Des huiles essentielles contre la COVID-19?

21 mai 2020
Jean-François Cliche, Le Soleil

Bouteilles d'huile essentielle isolés sur blanc.

Q : « J’ai lu récemment un article qui parlait d’une entreprise qui importait du thymol [ndlr : une molécule présente dans le thym] pour fabriquer un désinfectant contre le coronavirus. Le docteur Jean Valnet qui a écrit le livre Aromathérapie : traitement des maladies par les essences des plantes, utilisait trois fois par jour de trois à cinq gouttes d’huile essentielle de thym de qualité phytothérapique pour soigner différentes affections. Est-ce que l’huile essentielle de thym a été testée pour soigner la COVID-19? » demande Sylvain Allard, de Chicoutimi.

R : J’ignore si l’huile essentielle de thym ou de toute autre plante fait présentement l’objet d’essais cliniques pour en mesurer l’efficacité contre le coronavirus (si efficacité il y a, ce qui est très loin d’être acquis), mais si tel est le cas, les résultats ne sont manifestement pas encore disponibles. La Food and Drug Administration aux États-Unis a en effet émis une série d’avertissements ces dernières semaines contre des entreprises qui profitent de la peur engendrée par la COVID-19 afin de vendre des huiles essentielles, justement.

La plupart de ces sites Web présentaient une variété d’huiles essentielles, et pas forcément celle du thym (voir ici, par exemple), comme pouvant prévenir et/ou guérir cette nouvelle maladie. Une des lettres d’avertissement concernait un site qui, lui, proposait explicitement l’huile de thym blanc, et il a reçu le même avertissement que les autres : « Il n’y a présentement aucun vaccin, pilule, potion, lotion, pastille ou autre produit avec ou sans ordonnance pour traiter ou guérir la COVID-19. Ainsi, les prétentions citées plus haut [dans la lettre d’avertissement] ne s’appuient pas sur des preuves scientifiques compétentes et fiables. »

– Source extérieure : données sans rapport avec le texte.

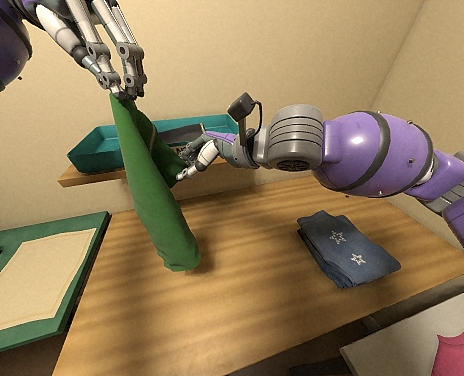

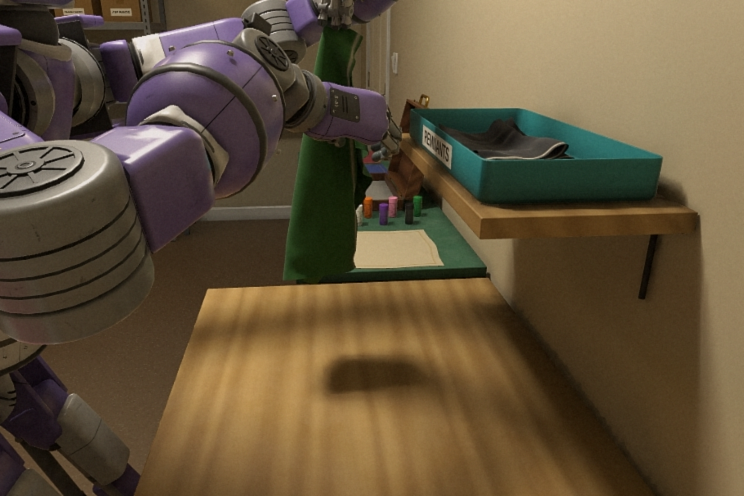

De manière générale, très peu d’études ont évalué les huiles essentielles en tant que traitement pour des infections respiratoires — comme l’influenza et les virus qui causent le rhume. Il existe beaucoup de travaux qui ont testé l’activité antimicrobienne de ces huiles en éprouvette, que ce soit sous forme de liquide ou de vaporisation en vue d’en faire éventuellement un traitement qui pourrait être inhalé. Et ces études concluent généralement que les huiles essentielles peuvent inhiber la croissance des bactéries ou des virus in vitro, mais la plupart des travaux n’ont pas dépassé cette étape. Quelques-uns en ont testé sur des animaux, et encore plus rares sont ceux qui l’ont fait « pour vrai » sur des êtres humains. Une revue de littérature parue en 2014 a qualifié leurs résultats de « prometteurs », mais n’a rien trouvé de bien convaincant non plus — les essais sur des humains étaient petits et pas toujours bien menés.

C’est d’ailleurs là une règle générale au sujet de l’« aromathérapie », cette discipline qui tente de soigner avec des huiles essentielles, constatait il y a quelques années le médecin et chercheur britannique Edzard Ersnt, qui a consacré sa carrière à évaluer l’efficacité (et souvent l’absence de) des médecines alternatives : les études hors des éprouvettes sont rares, le peu dont on dispose est d’une qualité souvent douteuse, si bien qu’en bout de ligne, concluait-il, « l’aromathérapie n’a pas d’efficacité démontrée pour quelque problème de santé que ce soit ».